11/27/2023
I’ve been contemplating the right way to start this story. While the Bible begins with “In the beginning,” I’m not convinced that’s the most suitable introduction for mine. Instead, I’ll say that this is the onset of a new chapter in my life. Back in November 2016, I felt unwell while living at the Malheur National Wildlife Refuge in Eastern Oregon. I decided to drive to the little town of Burns Oregon to seek medical help. The doctor, suspecting pneumonia, set up additional tests for the next day. I chose to stay at a nearby friend’s place to avoid the long journey home, believing everything was manageable, until a concerning incident occurred the next morning. Feeling disoriented and mentally unclear, I was struck by the severity of my condition and desperately called for assistance. My friend, seeing my distress, quickly acted to get me emergency care.
At the Burns hospital, my unusual symptoms left the doctor puzzled, contemplating a heart attack or stroke as possible causes. Owing to the gravity of my condition and the limited capabilities of the local hospital, I was flown by life-flight to a more advanced medical center in Boise. In Boise, it was confirmed that I had suffered a stroke and a minor heart attack, followed by another stroke a week later, leading to a six-week recovery period in the hospital.
Throughout this ordeal, I was overwhelmed with anxiety and uncertainty about what had happened, its causes, and the unknown ways in which my life would change. Friends like John Shewey and Jeff Weimer quizzed me on my bird knowledge, a passion of mine since the age of five and a subject I recently co-authored in the “Birds of the Pacific Northwest” book. Fortunately, despite not remembering the birds’ names, I recognized them, providing some reassurance amidst the uncertainty. Gradually, I began to recall their names, a few weeks into recovery.
After my stroke, I was diagnosed with aphasia, a communication-impairing language disorder typically resulting from brain damage, such as a stroke. Aphasia affects speech, language comprehension, reading, and writing but not intelligence… as far as you know.Regarding my sense of humor, its still there and often think that I am brilliantly funny although most would disagree.
Physically, the stroke affected my left side. I’ve lost feeling in my left hand, and my movement, particularly on the left side, has been hindered. I often remind myself and others that the situation could have been far graver, and I truly believe this.
This narrative provides an insight into my life after the stroke, highlighting the unique challenges I face. My experiences, while not unique in the realm of stroke victims , may offer support to others facing similar struggles, including their loved ones. This blog is a therapeutic outlet for me and a potential source of support for others dealing with the aftermath of a stroke. I am deeply thankful to be able to share my story, understanding that not everyone has this opportunity. My aim is to offer guidance and understanding for those navigating the significant changes a stroke can bring. Instead of focusing on what I’ve lost, I concentrate on what I can still do and look forward to. I hold onto my memories and find joy in them, eagerly embracing this new phase of my life.

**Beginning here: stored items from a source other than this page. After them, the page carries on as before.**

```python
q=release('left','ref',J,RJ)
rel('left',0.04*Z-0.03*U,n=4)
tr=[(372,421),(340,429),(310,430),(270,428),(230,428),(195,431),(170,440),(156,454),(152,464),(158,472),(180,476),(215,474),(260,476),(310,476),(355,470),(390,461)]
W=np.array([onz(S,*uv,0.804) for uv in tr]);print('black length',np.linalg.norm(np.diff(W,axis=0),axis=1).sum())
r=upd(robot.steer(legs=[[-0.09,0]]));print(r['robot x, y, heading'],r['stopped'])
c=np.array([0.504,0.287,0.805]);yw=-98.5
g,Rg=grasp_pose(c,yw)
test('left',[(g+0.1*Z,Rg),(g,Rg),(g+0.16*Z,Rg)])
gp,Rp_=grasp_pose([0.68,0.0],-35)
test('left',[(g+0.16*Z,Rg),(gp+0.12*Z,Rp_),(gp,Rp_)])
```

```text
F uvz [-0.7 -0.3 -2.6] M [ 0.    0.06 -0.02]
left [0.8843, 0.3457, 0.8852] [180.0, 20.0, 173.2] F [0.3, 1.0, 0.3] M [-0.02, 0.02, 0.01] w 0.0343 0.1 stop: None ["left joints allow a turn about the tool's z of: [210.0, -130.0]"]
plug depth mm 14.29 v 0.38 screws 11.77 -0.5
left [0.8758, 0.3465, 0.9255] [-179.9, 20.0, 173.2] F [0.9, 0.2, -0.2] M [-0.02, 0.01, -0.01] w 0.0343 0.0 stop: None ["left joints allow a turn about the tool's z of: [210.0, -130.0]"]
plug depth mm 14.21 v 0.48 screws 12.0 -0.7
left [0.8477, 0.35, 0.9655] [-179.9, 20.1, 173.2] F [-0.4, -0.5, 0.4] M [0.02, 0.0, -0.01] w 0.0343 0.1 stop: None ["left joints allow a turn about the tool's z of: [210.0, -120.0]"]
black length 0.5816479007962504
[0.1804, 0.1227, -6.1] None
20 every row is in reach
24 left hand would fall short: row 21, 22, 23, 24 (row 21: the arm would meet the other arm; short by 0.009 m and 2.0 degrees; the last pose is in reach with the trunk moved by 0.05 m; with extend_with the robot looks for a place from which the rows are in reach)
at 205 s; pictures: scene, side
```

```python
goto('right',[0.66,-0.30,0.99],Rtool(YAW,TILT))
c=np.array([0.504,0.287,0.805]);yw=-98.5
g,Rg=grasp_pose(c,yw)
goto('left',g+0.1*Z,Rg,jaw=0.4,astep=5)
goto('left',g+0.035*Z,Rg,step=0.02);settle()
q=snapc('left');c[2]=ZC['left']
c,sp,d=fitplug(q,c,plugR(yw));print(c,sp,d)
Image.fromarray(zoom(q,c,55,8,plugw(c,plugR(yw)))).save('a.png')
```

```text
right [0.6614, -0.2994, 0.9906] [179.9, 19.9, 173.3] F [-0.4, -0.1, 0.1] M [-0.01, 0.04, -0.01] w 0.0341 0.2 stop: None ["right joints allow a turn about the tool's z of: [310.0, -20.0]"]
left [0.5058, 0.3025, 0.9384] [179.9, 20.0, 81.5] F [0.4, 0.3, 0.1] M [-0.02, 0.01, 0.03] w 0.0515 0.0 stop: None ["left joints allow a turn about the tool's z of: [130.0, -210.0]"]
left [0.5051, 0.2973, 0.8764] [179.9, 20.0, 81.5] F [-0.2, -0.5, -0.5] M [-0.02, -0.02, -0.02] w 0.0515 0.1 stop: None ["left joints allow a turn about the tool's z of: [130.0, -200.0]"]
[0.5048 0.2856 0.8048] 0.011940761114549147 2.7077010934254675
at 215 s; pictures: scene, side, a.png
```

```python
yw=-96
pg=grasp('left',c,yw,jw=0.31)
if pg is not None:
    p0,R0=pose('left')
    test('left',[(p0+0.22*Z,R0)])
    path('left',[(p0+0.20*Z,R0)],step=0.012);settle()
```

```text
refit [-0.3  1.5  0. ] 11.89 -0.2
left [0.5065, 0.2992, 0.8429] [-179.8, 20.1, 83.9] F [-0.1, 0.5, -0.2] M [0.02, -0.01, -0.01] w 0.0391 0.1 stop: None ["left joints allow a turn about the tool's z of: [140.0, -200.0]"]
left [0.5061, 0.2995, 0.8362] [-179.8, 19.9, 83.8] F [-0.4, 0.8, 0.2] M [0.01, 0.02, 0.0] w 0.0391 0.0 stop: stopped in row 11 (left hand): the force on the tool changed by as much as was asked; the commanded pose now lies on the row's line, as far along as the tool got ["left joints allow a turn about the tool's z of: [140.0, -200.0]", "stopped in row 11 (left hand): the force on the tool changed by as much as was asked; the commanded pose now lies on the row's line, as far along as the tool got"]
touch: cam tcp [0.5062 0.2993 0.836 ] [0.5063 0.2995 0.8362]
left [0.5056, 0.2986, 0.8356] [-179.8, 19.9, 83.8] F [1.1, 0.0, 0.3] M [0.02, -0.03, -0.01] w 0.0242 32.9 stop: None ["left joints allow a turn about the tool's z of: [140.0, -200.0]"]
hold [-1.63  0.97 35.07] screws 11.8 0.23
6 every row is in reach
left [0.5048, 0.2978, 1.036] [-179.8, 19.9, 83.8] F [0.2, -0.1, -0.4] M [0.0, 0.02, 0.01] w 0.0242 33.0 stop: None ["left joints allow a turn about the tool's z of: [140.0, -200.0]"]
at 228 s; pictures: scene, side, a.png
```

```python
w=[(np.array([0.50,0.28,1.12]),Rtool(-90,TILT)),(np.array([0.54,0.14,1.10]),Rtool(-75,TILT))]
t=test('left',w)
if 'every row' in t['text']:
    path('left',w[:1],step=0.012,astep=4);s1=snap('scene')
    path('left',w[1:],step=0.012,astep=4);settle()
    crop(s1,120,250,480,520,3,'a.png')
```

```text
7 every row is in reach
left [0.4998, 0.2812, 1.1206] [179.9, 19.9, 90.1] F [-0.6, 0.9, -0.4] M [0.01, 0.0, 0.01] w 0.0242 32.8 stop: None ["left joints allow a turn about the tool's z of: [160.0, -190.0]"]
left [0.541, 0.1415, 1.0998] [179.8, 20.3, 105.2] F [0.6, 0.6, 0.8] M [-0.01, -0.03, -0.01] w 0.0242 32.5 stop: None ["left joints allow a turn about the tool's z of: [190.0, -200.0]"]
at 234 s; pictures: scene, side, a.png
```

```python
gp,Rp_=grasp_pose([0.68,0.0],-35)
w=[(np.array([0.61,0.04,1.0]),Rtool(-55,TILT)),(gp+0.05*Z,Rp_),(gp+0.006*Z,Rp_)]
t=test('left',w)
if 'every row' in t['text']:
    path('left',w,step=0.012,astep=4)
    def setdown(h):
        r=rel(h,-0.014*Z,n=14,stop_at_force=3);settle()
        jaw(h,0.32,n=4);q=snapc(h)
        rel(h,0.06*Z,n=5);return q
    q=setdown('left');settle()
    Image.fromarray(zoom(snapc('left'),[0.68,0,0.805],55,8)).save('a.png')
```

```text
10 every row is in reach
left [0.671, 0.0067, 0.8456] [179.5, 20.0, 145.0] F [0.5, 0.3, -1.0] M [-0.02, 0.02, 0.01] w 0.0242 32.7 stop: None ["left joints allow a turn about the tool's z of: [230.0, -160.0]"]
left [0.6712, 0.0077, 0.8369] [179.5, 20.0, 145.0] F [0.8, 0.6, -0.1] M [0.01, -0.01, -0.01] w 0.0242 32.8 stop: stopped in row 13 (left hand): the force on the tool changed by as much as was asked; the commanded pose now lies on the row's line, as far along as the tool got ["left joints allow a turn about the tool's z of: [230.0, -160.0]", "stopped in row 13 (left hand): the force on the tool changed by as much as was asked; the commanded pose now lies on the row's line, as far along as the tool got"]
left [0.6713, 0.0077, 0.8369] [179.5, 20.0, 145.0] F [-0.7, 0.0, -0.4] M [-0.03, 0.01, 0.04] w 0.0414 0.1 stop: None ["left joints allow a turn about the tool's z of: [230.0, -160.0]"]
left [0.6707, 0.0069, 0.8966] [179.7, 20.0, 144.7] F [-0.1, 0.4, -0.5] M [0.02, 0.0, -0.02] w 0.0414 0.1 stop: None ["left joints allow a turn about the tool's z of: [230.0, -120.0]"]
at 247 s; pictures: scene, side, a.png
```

The strokes were not an end for me, though I am aware this is not always the case for everyone. They have taught me to adapt, be patient with myself, and appreciate what I still possess. Accepting the loss of some abilities is part of the challenging recovery process, but being grateful for what remains is crucial.
Birdwatching and photography have been significant parts of my life. In this blog, expect many of my bird photos – they’re a part of who I am and play a crucial role in my recovery. The aim of this blog is two-fold: therapy to myself and to offer support to those who have experienced a stroke or friends and family. Strokes can be life-altering, and your life will undoubtedly change. My first piece of advice to anyone in this situation is the importance of attitude. Accepting the stroke might be difficult, but it’s the first step towards a happier life. If you’re still with me, perhaps you’ll join me on this journey. I welcome interaction, suggestions, and possibly even guest contributors. This should be fun!